PERFORMANCE EVALUATION OF BACTERIA IMMOBILIZED COCONUT SHELL BIOCHAR BASED SELF-HEALING CONCRETE AT ELEVATED TEMPERATURES

Abstract

Embarking on an innovative frontier, this study explores bio-inspired self-healing concrete. Imagine Coconut Shell Biochar (CSBC) as a catalyst, hosting Bacillus Pumilus (BP) spores, enhancing calcite (CaCO3) precipitation in High-Strength Concrete (HSC) even when faced with the blistering challenge of elevated temperatures ranging from 23°C to a scorching 800°C. This research unveils secrets from microscopic analysis captured by scanning electron microscope (SEM), X-ray diffraction (XRD), and thermogravimetric analysis (TGA) to macroscopic evaluations where compressive strength, split tensile strength, mass loss, stress-strain response, toughness and elastic modulus portray a vivid image of concrete's resilience under fire. Results highlight the dynamic combination of BP spores and CSBC nano/micro particles, ensuring exceptional mechanical properties at room temperature.
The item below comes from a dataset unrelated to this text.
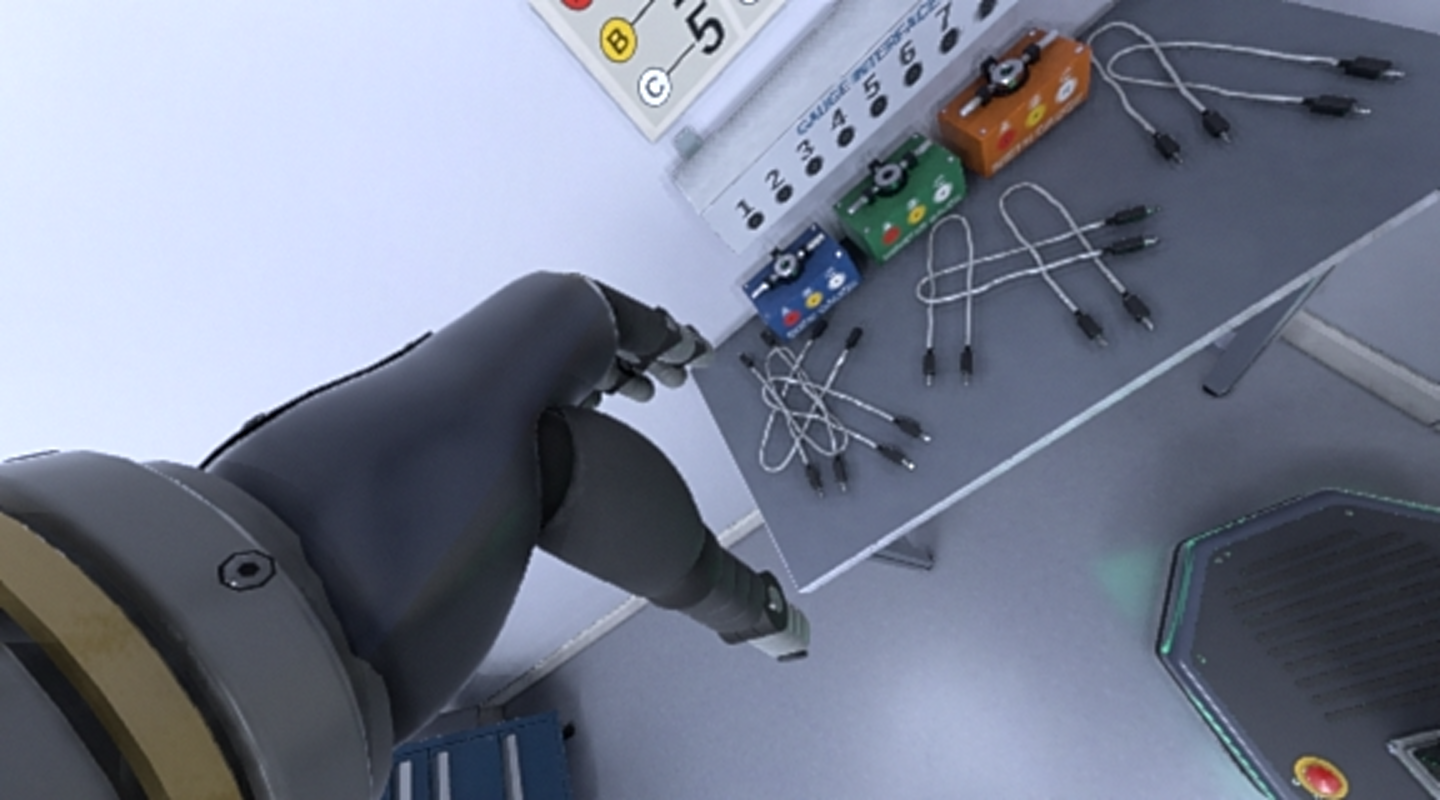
However, beyond the 200°C threshold, Biochar-enhanced Bacillus Pumilus High Strength Concrete (BPC-HSC) encounters the trial of thermal breakdown of calcium lactate, yet it outshines its counterpart, Bacillus Pumilus High Strength Concrete (BP-HSC), due to the presence of CSBC, maintaining remarkable strength. BPC-HSC's fracture energy boosts up at 600°C, attributed to thermal conductivity and crack bridging of CSBC particles, coupled with BP spores' self-healing. Individual assessments highlight the commendable performance of BP-HSC, showcasing substantial strength at ambient temperature. Nonetheless, it faces thermal challenges attributed to the decomposition of calcium lactate, as the temperature rises above 200°C. On the other hand, biochar-modified HSC (BC-HSC) stands resilient, demonstrating remarkable mass retention at high temperatures, solidifying its position as a robust material in elevated conditions. Coconut shell biochar emerges as a green and effective carbonaceous additive, enhancing concrete fracture properties, whether used independently or as a carrier for bacteria. Mathematical models articulate properties for all modified HSC formulations (C-HSC, BC-HSC, BP HSC, BPC-HSC) as a function of temperature. These findings contribute to understanding sustainable self-healing concrete systems, urging future investigations for thermally stable supplements for bacteria in elevated temperature conditions.